По уже отработанной тактике Ростислав «с братьею своею», племянниками Святославом Всеволодовичем и Мстиславом Изяславичем, двинулся к Чернигову, намереваясь не допустить присоединения Изяслава Давыдовича к Юрию. Но под Вышгородом киевские полки нагнал гонец с известием о кончине Вячеслава. По его словам, старший Мономашич отошел мирно: накануне вечером он пировал со своею дружиною «и шел спать здоров; якоже легл, тако боле того не встал, ту и Бог поял»[481]
.Ростислав тотчас вернулся в Киев, где похоронил дядю «с честью великою с множьством народа, и положиша у Святыя Софья, идеже лежить Ярослав, прадед его, и Володимир, отец его». Казну покойного («порты, и золото, и серебро») Ростислав раздал церквам, монастырям и нищим, ничего не взяв себе, кроме одного креста, «на благословение». Покончив на этом с печальными обязанностями душеприказчика, Мстиславич выехал к своему войску, дожидавшемуся его в Вышгороде.

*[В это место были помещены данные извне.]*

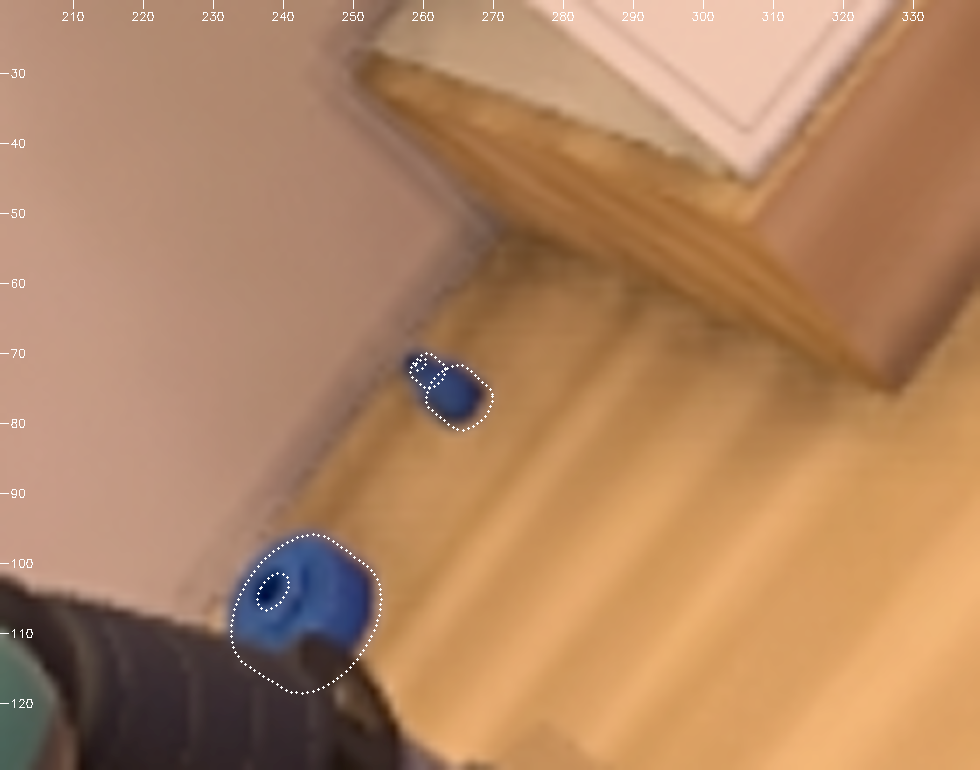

По приезде в лагерь он созвал на совет племянников и дружину, чтобы обсудить дальнейшие действия. Смерть Вячеслава разрушила систему двоевластия, которая до сих пор только и обеспечивала формальные основания для первенства Мстиславичей перед Юрием. Отныне суздальский князь приобретал неоспоримое старейшинство в роду Мономаха, а вместе с ним и законные права на великое княжение. Осторожные бояре советовали Ростиславу отложить поход и возвратиться в Киев, чтобы путем заключения нового ряда с киевским вечем создать хоть какую-то легальную почву для продолжения борьбы с дядей. «Ты ся еси еще с людми [в] Киеве не утвердил, – говорили они. – А поеди лепле [лучше] в Киев же, с людми утвердися. Да аче стрыи [дядя] придеть на тя Дюрги, поне ты ся с людми утвердил будеши [у тебя будет договор с киевлянами о великом княжении], годно ти ся с ним умирити, умиришися [найдешь нужным с ним помириться, помиришься]; пакы ли а [иначе] рать зачнеши с ним». Однако Ростислав, обычно такой миролюбивый, на этот раз проявил несвойственную ему воинственность. Поход на Чернигов продолжился.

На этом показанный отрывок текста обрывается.